Действительно. Личное мы не обсуждаем – я молчунья, у него кроме Герды ничего личного нет. Только стоит ему это произнести, как механизм сам собой запускается – скулы окрашиваются румянцем стыда, раненое сердце тихонько подпрыгивает, глаза сами собой утыкаются в салфетку, а чёртова ручка решается дописать оборванное предложение.

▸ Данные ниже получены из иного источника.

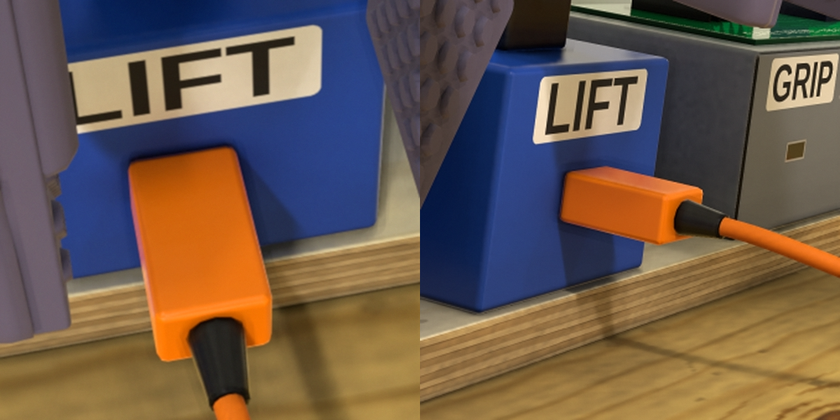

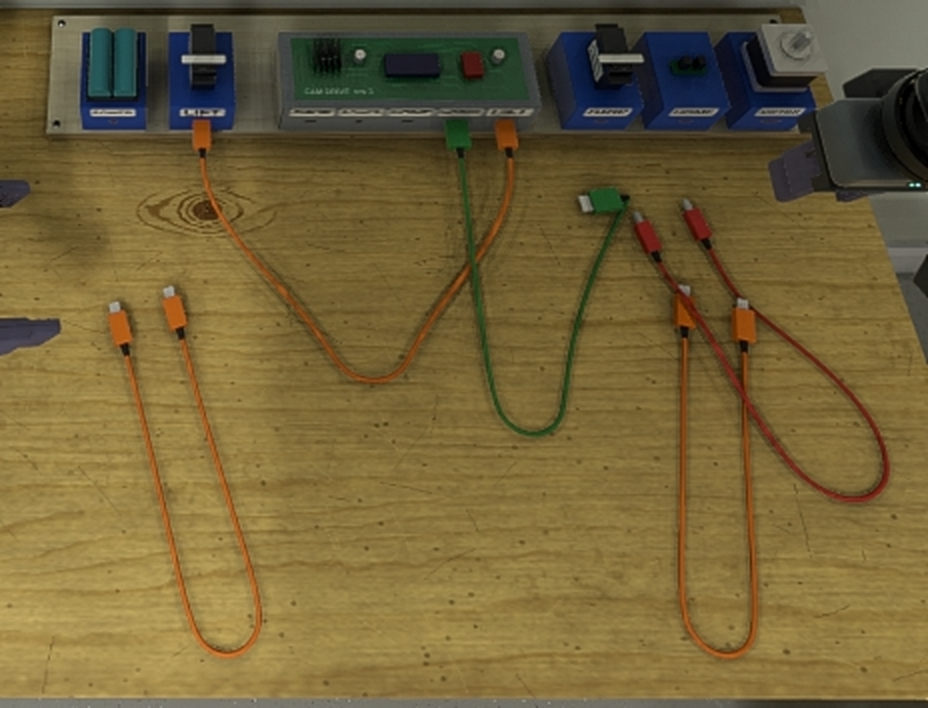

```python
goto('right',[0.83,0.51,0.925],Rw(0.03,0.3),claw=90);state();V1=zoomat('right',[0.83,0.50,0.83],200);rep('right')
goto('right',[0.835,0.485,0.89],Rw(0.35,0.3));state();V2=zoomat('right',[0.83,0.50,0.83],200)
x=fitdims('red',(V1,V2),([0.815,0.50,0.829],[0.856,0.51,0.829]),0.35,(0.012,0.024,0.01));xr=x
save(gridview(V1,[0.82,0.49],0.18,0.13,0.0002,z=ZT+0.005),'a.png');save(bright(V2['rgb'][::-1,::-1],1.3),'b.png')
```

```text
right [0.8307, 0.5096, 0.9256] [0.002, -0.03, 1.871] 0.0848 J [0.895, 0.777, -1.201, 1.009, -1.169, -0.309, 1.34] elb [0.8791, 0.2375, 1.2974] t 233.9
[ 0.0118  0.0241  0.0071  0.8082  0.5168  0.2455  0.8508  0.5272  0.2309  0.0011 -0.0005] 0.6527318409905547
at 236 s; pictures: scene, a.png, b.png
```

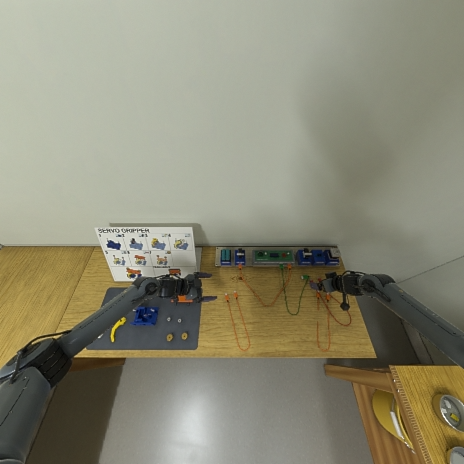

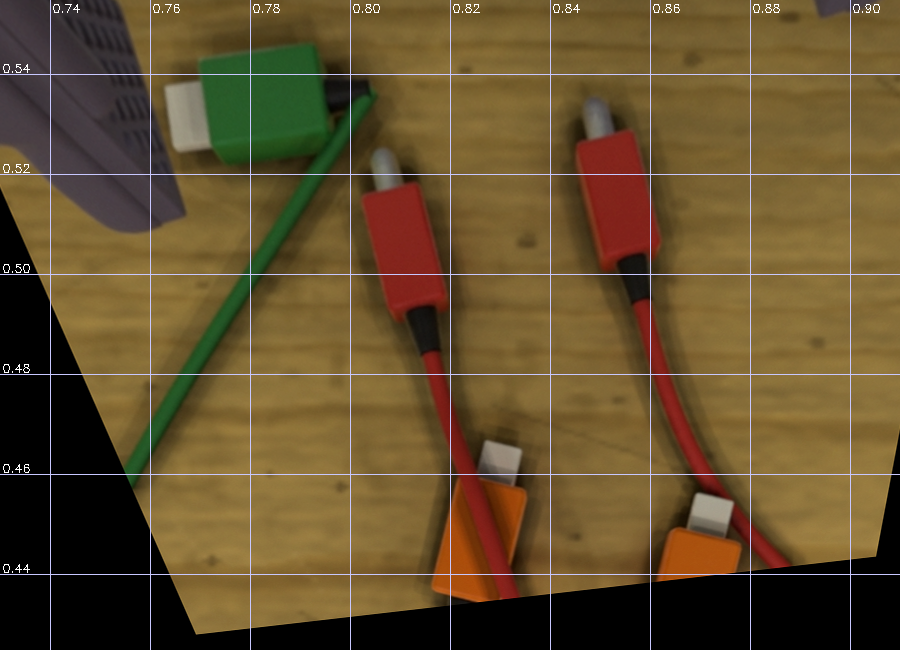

– Думаешь, доставка единственный способ устоять? – надеясь, что хотя бы голос мой не дрожит, перевожу тему в мирное русло, а когда верно оценивший моё смятение мужчина с двойным энтузиазмом принимается расписывать перспективы, против воли Мишу вспоминаю. Мишу в спальне, Мишу на пороге моей квартиры, холодно уличившего меня в беспросветной глупости и бабской наивности, Миша на полу родительской кухни, с расквашенным Ванькой носом… Ведь не помогал. Знал всё, но ни разу не предложил помощи, воспринимая мою работу не иначе как баловство. Ну, кашеварит и ладно, ну, спасает собак… Главное, что в спальню пускает и не компостирует мозги, когда насытившись, он из этой спальни уходит.
Господи, а ведь не было у меня никого! Вот так, чтоб по-настоящему – когда два человека, единое целое, и каждый вдох они делят на двоих. У Васнецова Карина была, а у меня лишь глупые фантазии, в который и Миша ненастоящий, додуманный, отрихтованный до идеала, а потому эфемерный…
Если и был кто, так это… Он. Легко обжившийся в моей квартире, идеально вписавшийся в эту кухню, мгновенно наполнивший смыслом все мои завтраки, обеды и ужины. Словно всегда здесь сидел, на этом вот стуле, подносил к губам эту чашку и гладил Зефирку, которая даже сейчас лежит у его ног. Боже, я ведь и плакала до этого в одиночестве, не к Ване же бежать за утешением, орошая его рубашку горючими слезами, виновника которых он считает едва ли не братом.
– Спасибо, – опять прерываю незнакомца, только на этот раз касаюсь его ладони – крупной, мозолистой от многочисленных тренировок – а он удивлённо бегает глазами по моему лицу, не порываясь сбросить с себя мои пальцы.
– Не за что… Это лишь мои мысли. Я не гарантирую, что хоть что-то из этого сработает.
– А я всё равно благодарна, – шепчу, отчего-то вспыхивая под его взглядом и мне бы руку убрать, а она словно прилипла. Кожа к коже, всё так же неправильно, как и несколько дней назад. Только теперь эта неправильность не пугает, не заставляет меня встрепенуться, подпрыгнуть на стуле и убежать прочь, спасаясь от собственной глупости за плотно закрытой дверью спальни. Потому что спасаться поздно…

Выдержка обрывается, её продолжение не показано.